Music really isn’t music until time is established. By creating that repetition and having the child play in time, he’s going to walk out of there and go, “Wow, that really felt cool…those last few minutes.” When he goes home, he has something very concrete that he can show his parent.

 

 

Knowing What Your Customer’s Goal in Mind

Another question I like to ask with parents is (and I only use this if the parents are opening up and seem to enjoy the conversation) “What outcomes are you looking for in piano lessons? What would be a desirable outcome for you?”

 

One parent said, “You know, I just want my son to come home happy. I would love it if he was eager to show off or share with me what he had done in his piano lessons.”

 

Very revealing. The takeaway for us as music educators is the importance of the last 5 to 10 minutes of a lesson being a moment where the child’s really experiencing a big win.

 

I always make it a point in my lessons that the last five minutes would be purely the child playing an idea in time, and I’m accompanying them or I have some backing tracks, maybe a drumbeat so that they’re really experiencing music and all of its glory.

 

Music really isn’t music until time is established. If a child’s inching their way through a piece of music, without the rhythm and time established, in a way that the child’s more focused on executing the notes properly, that’s not really music. They’re just reviewing an aspect of music—they’re not really getting the full experience. You can get a child to play in time for two to five minutes. That’s maybe long, but two to three minutes in time they’ll slip into this kind of semi-hypnotic state. They experience this feeling of elevation. By creating that repetition and having them play in time, they’re going to walk out of there and go, “Wow, that really felt cool…those last few minutes.” When they go home, they have something very concrete that they can show the parent.

 

The sign of a good lesson is that when the child feels so inspired that they don’t have to even reference your notes for what to practice. You’ve just given them a few things to work on, and they were able to successfully execute it in the lesson. All they have to do now is go home and recreate what happened in the lesson.

 

 

Establishing a Discovery Phase Throughout the Call

The big kind of summary here is when you start a sales call, establish a discovery phase. The discovery stage is when you’re trying to discover what it is that’s brought the parent to reach out to you. What problem do they have? The pain that they have in their life? The desire that they have? The outcome that they are looking for?
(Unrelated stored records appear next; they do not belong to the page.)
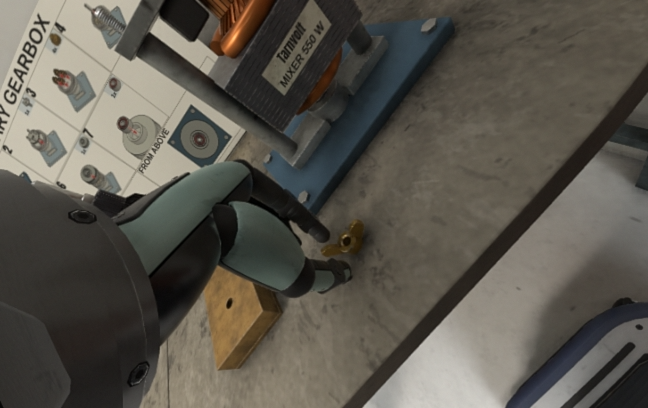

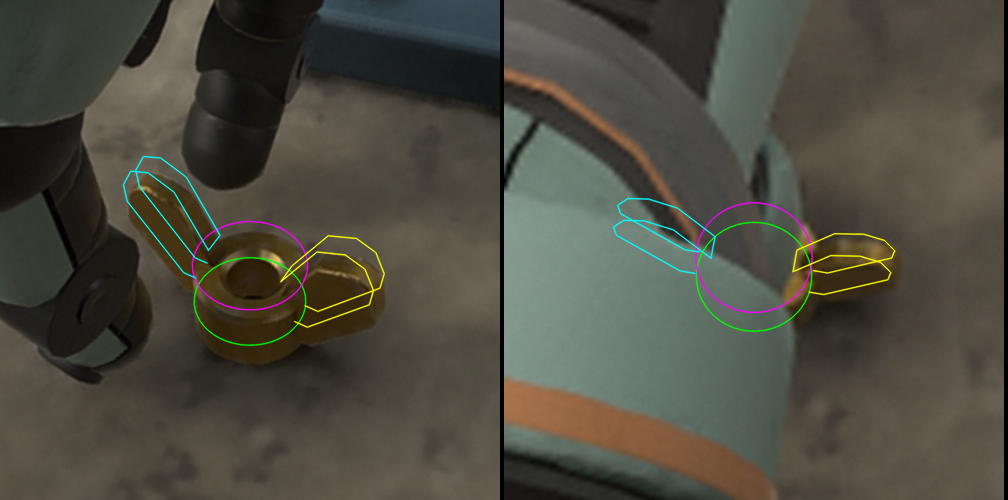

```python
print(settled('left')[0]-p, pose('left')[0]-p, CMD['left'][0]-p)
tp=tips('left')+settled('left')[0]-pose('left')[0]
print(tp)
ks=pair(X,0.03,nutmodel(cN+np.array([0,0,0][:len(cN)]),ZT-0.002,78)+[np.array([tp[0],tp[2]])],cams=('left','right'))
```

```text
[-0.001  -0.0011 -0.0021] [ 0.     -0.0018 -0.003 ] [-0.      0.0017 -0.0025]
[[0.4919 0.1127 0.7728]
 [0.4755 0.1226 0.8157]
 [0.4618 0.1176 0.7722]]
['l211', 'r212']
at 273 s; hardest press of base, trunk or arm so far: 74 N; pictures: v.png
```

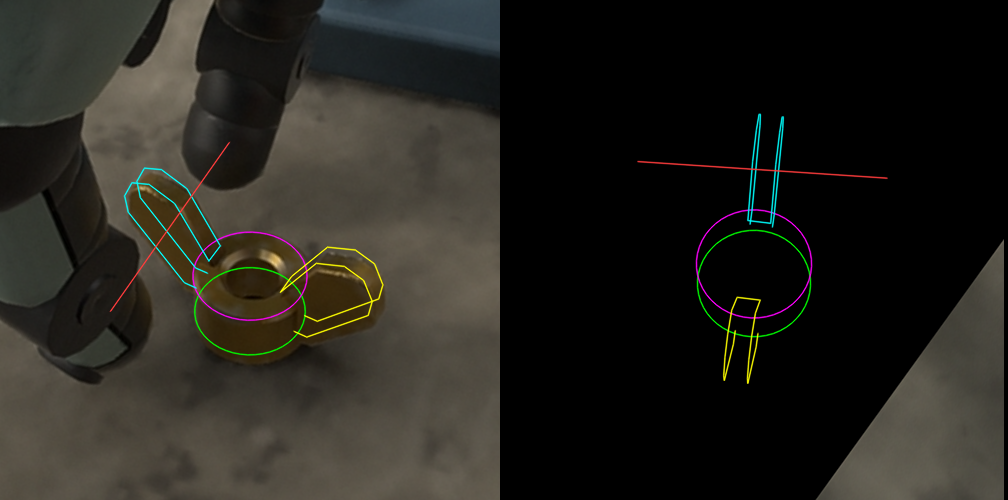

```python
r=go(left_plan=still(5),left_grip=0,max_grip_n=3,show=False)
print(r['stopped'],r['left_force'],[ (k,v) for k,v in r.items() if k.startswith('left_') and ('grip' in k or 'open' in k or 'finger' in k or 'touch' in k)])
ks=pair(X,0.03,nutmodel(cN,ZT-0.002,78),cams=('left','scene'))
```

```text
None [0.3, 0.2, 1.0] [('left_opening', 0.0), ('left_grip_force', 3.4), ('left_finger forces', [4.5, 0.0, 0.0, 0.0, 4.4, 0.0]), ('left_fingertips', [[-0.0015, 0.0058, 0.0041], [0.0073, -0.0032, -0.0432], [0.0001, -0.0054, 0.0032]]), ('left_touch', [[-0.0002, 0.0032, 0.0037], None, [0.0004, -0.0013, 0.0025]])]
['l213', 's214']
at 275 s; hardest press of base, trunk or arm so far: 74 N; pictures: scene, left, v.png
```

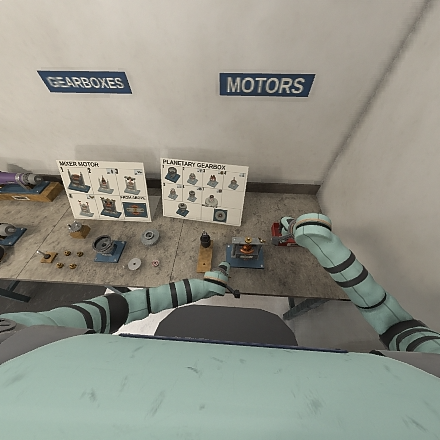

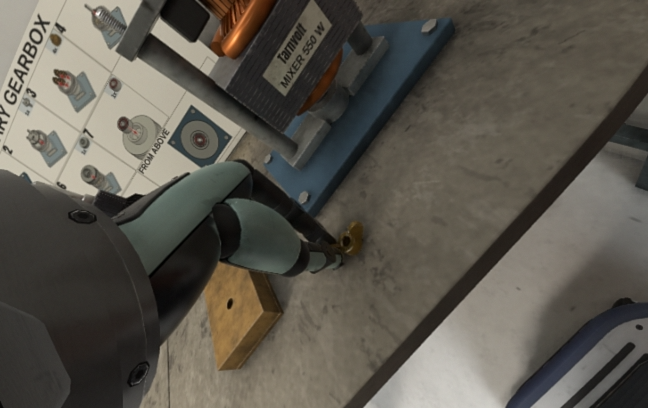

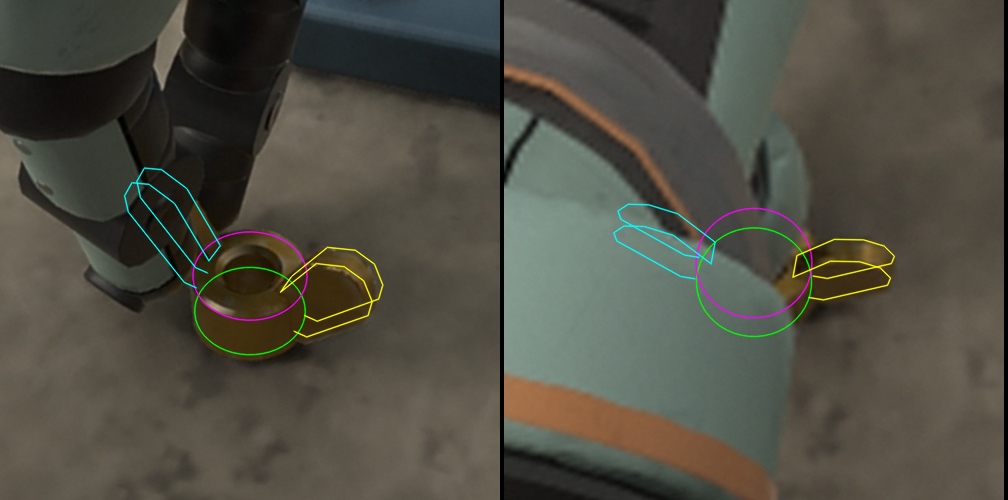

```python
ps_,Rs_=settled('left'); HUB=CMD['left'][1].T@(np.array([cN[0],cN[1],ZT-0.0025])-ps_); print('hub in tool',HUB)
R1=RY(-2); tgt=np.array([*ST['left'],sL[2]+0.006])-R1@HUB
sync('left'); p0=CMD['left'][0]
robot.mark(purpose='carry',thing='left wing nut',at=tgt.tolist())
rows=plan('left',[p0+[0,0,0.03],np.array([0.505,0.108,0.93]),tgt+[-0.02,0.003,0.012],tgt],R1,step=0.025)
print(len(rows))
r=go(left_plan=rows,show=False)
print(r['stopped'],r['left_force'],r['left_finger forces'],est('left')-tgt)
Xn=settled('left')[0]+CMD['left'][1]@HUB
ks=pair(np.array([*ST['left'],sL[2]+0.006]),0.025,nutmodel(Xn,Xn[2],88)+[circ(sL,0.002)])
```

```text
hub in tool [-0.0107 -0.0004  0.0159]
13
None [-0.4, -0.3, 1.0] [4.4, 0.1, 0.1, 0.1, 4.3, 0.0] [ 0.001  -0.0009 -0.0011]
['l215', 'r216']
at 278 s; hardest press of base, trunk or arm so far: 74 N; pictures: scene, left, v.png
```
Understand that. Then, in your sales pitch, one by one, tackle the hopes, dreams, and fears that they shared with you.

 

When you take that approach, the parent walks away feeling like “Wow, this is perfect. This is exactly what I’m looking for.” Of course, it’s exactly what they’re looking for because they told you what they’re looking for. The question is “Do your music lessons really deliver on what you say they are?” And that’s a whole another conversation.

 

A successful sales call isn’t just getting a new student to sign up; it’s getting the parent to leave the call feeling inspired themselves, feeling excited to start lessons, feeling more excited for their child to start lessons than they initially did when they called you.

 

That successful sales call is when a parent walks away and feels like they can trust you, that you’re an authority, and that they can’t wait to meet that really fascinating person they had a 20-minute phone call with.

 

 

Bringing Out the Benefits Over the Features

When people call you and ask you about your music lessons, don’t tell them the facts and the details about your lessons. Don’t tell them what you teach and what hours you offer and what the prices are. That’s for the very end of the phone call.

 

A successful sales call is built solely on the child and how you can help them. It’s a little harder to do and requires some practice, but the impact that it will make on your business is significant.